Financial firms present a mixed picture. While overall petitions declined, the increase at Citigroup shows that some institutions still see value in the program despite higher costs. This variation underscores that market signals, rather than blanket mandates, are now shaping decisions. Companies facing genuine skill shortages may pay the fee when the productivity gains justify it. Others appear to be concluding that the expense outweighs the benefit or that American workers, properly compensated, can fill the gaps.
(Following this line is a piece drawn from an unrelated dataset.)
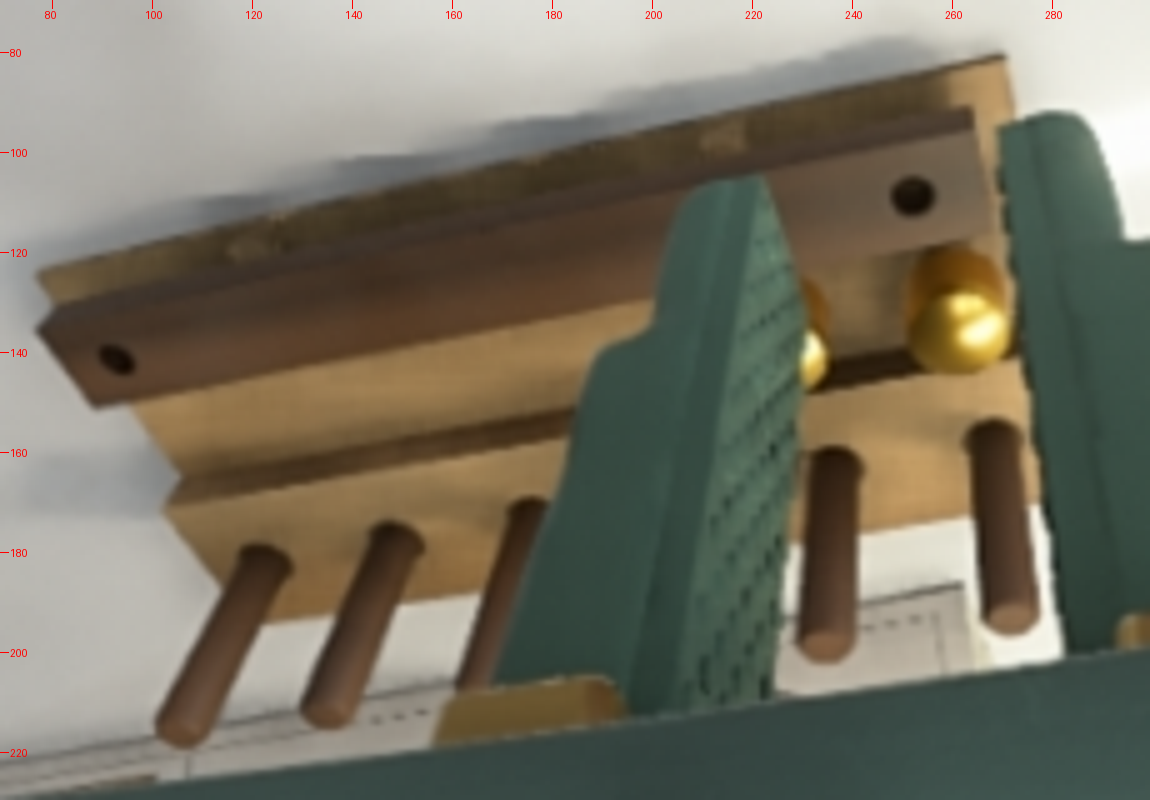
The Department of Labor figures capture only certified applications and do not reflect final visa approvals, which remain subject to federal caps and additional scrutiny. Still, the early drop offers empirical evidence of behavioral change. For proponents of reform, the numbers validate the view that the program had grown oversized and tilted toward large corporate interests. For smaller employers locked out, the fee creates real operational strain in fields like special education and rural health care where domestic recruitment has long proved difficult.
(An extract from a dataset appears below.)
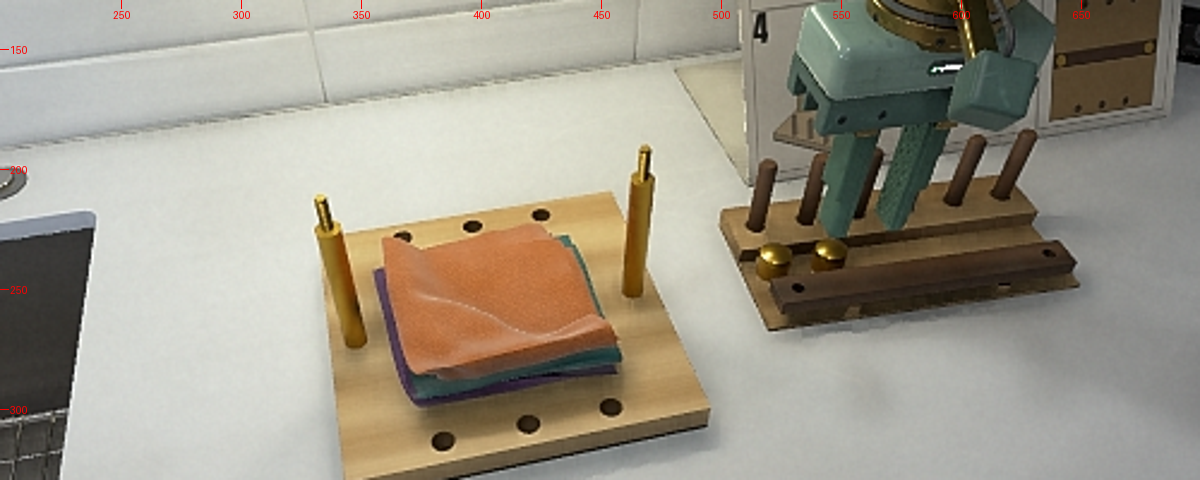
Whether these shifts ultimately expand opportunities for American workers or simply raise costs for certain services remains an open question. What the data already demonstrates is that price matters. When government raises the cost of a particular input, whether labor or anything else, rational actors adjust. Walmart's halved filings, the mixed results on Wall Street, and the closed doors at places like Wayside illustrate that principle in action. The H-1B program is not ending, but its role in the labor market is being recalibrated at a higher price point, with consequences that differ sharply by the size and resources of the employer.